Young minds and old minds are not alike. Young people think about how to complete the most tasks in the least amount of time, effortlessly sifting through dozens of technological options, and old people think about taking a nap. Old people grew up in an era when a lot of things were out of their control. They might squawk open the door to the Rambler and head off to meet someone, but with no assurance that the car wouldn’t strand them in the boonies under a plume of steam. Or they might make it but the person they were meeting doesn’t, and they’ll have no way of knowing why. Or they might run out of cash and that’s that until the bank opens on Monday. This may sound like a worrisome existence, but in reality it was relaxing. A lot of life was just about saying “Oh well” over and over, or “Huh,” or “Don’t that beat all.”

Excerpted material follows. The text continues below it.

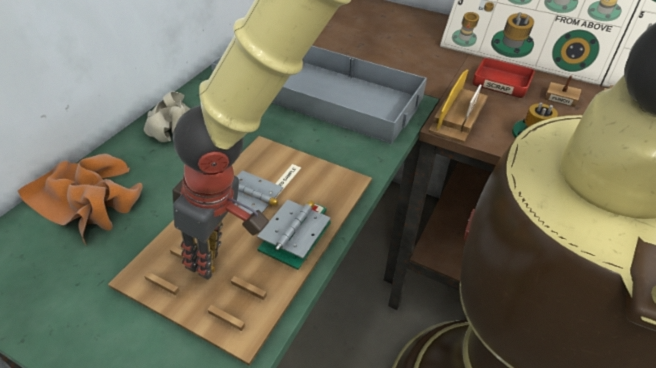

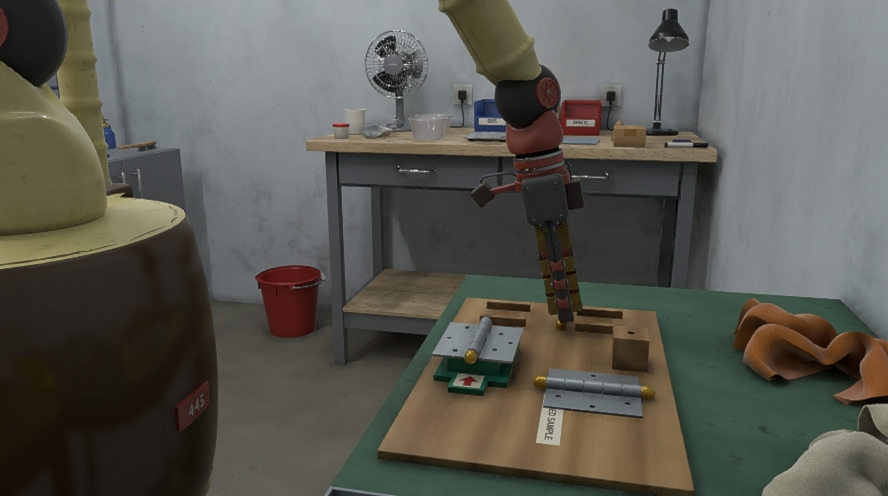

Which is one of the things I was thinking about when our friend Vivi, who moved to Pittsburgh, mentioned she thought platypuses were really cool. “Maybe the Oregon Zoo has a platypus,” I ventured, thinking that would be another plus in the column for her moving back to Portland where she belongs. A local platypus is not usually enough to get someone to box up her dishes and go, but added to a lot of other things it could provide that last little nudge.

Now, how to find out if the Oregon Zoo has a platypus?

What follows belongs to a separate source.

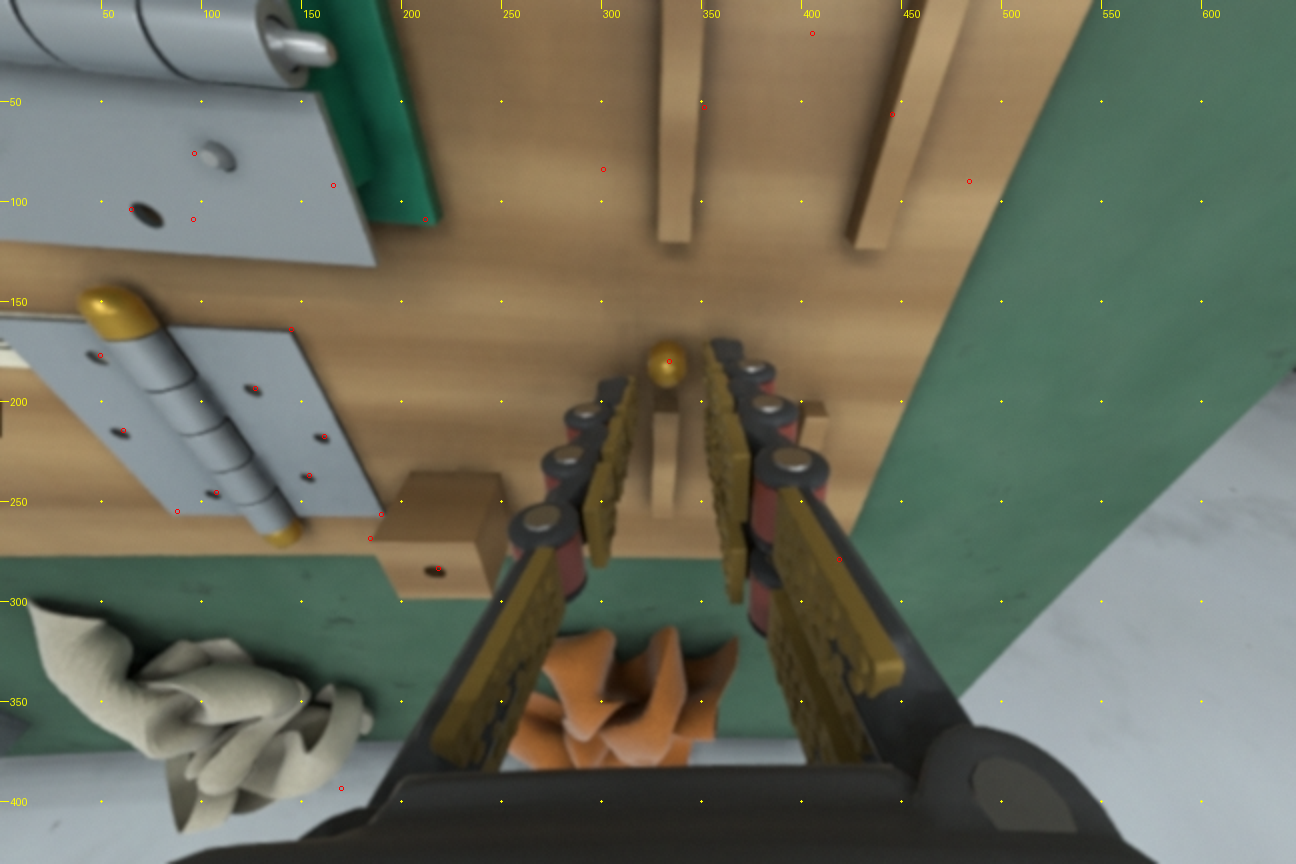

Young people have lots of ways. They have Devices and they know how to use them. They could shake that very information out of them without even taking them out of their pockets, probably, just by thinking at them in a hard and pinpointy way. In fact Vivi lives with a disembodied spirit named Alexa whom she is regularly hitting up for stuff. All she has to do is call her by name, because otherwise Alexa thinks you might be talking to the toaster. I don’t know how any of this works, but I have no doubt that the answer to the question “Does Portland have a platypus” is readily available in the ether.

But we’re old. We don’t do “readily.” We don’t even want to. All we need to do to answer this question is ask ourselves a few others: Is it nice out? Do we have time? And are there neat things to look at outside?

(1) Yes; (2) We have time because we are retired, thanks to the American Labor Movement and the underappreciated sacrifices of thousands in the early part of the last century, and no thanks to the Republicans; and (3) Hell yes, there are neat things to look at outside, because every living thing is looking for sex this time of year. Stamens are waving, wings are flapping, slugs are swinging on slime ropes with their penises out. Woo is being pitched. It’s all there for the noticing.

So off we went. We left the house at 10:30 a.m. and walked downtown and thence up the hill to Washington Park where we continued through the forest on a trail and ended up, nine miles later, in line at the ticket counter of the Oregon Zoo, where we planned to take a photo of a platypus if they had one. Dave got to the front of the line and poked his head in. “Do you guys have a platypus?” he asked. “No,” the ticket lady answered. “Okay then,” he said, and we turned around and walked home again, with a stop for a Reuben and a beer and a detour for ice cream at our friend’s new ice cream shop.

That is Platypus Availability Determination, done old-school.





And this is the sort of thing you can get for it. Happy spring!